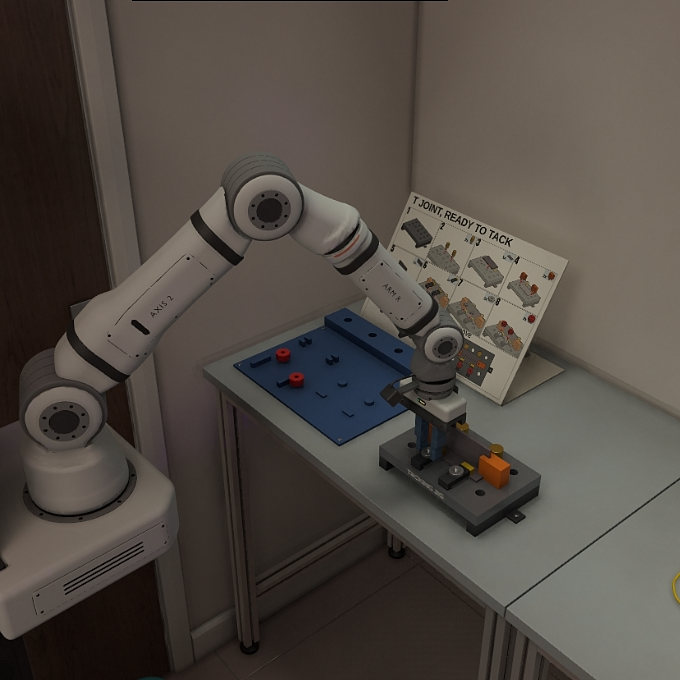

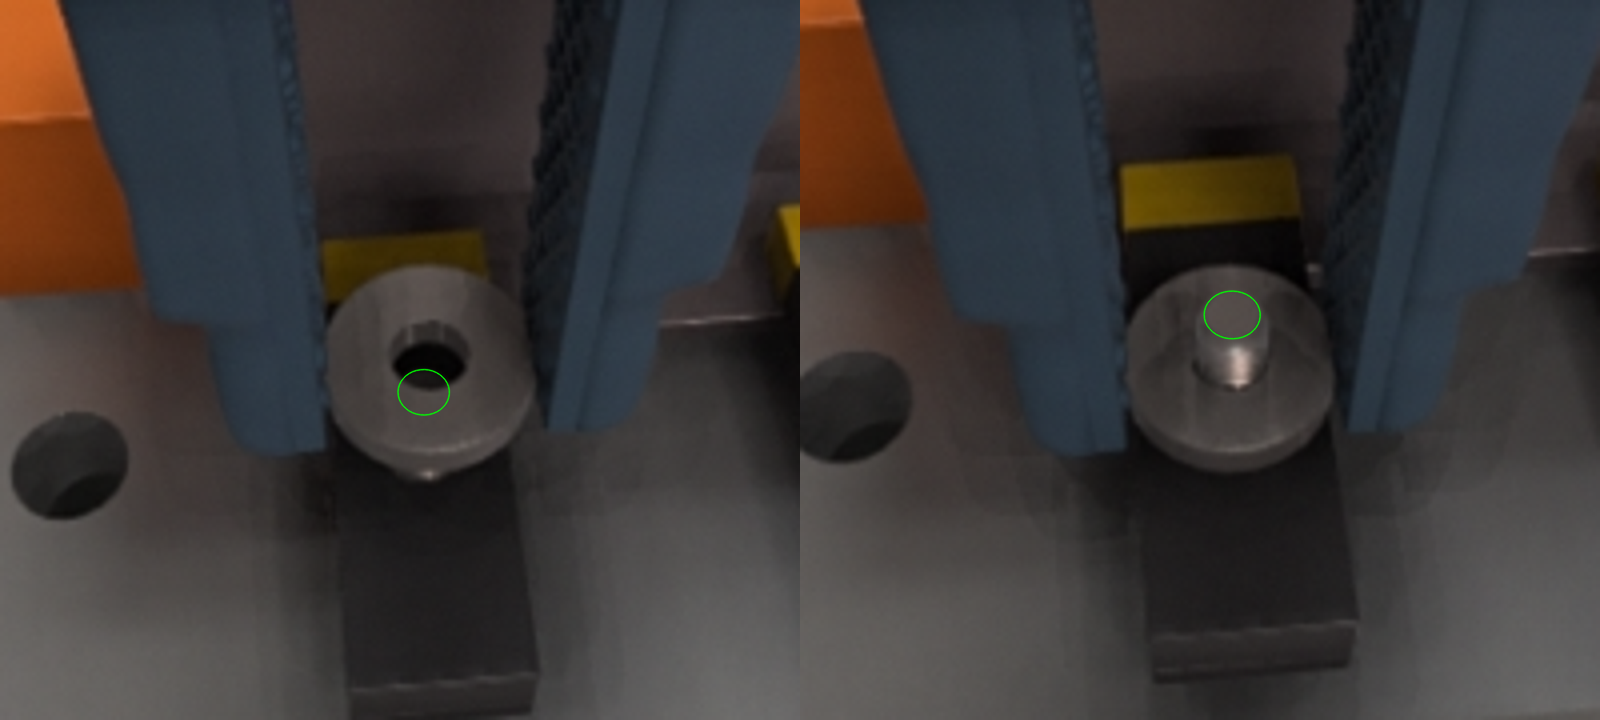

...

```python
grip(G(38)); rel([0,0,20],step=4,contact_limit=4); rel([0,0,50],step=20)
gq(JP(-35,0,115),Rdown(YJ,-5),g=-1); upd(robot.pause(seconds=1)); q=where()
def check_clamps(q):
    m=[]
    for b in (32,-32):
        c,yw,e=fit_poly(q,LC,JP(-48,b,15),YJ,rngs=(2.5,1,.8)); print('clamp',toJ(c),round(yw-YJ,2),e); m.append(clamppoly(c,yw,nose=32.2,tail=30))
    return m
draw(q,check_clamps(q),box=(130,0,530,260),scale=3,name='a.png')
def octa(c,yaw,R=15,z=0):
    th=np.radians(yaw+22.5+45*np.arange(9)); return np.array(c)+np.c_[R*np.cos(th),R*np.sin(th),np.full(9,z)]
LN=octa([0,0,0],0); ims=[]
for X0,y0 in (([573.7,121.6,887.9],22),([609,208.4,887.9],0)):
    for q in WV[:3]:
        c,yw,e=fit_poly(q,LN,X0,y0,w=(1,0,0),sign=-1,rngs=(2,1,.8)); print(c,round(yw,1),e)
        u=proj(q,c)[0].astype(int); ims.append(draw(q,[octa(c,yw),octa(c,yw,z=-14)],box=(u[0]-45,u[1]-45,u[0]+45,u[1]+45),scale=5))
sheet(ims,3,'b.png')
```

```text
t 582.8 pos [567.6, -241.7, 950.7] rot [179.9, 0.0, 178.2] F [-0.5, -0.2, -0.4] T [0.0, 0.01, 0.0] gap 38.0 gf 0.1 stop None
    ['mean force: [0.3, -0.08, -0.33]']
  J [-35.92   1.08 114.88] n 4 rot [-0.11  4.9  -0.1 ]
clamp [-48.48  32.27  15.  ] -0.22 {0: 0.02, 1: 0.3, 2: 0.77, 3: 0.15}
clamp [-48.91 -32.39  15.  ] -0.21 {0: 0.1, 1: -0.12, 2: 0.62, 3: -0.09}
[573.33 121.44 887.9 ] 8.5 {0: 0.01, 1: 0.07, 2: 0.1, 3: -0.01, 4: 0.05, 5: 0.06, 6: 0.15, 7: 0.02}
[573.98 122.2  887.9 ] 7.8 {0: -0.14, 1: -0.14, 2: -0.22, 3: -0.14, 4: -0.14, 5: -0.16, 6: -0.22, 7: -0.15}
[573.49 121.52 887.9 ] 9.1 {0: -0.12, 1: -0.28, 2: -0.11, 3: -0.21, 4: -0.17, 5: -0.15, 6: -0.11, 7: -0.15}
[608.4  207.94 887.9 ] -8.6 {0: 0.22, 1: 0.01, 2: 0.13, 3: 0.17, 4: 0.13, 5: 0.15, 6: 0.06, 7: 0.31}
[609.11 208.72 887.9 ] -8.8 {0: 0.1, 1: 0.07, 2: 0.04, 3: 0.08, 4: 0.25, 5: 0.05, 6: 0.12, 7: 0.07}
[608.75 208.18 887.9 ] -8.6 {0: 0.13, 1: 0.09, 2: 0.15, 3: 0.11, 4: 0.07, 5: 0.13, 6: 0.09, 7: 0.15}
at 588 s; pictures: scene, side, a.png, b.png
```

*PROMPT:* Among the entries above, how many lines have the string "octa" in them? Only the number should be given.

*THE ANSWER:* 3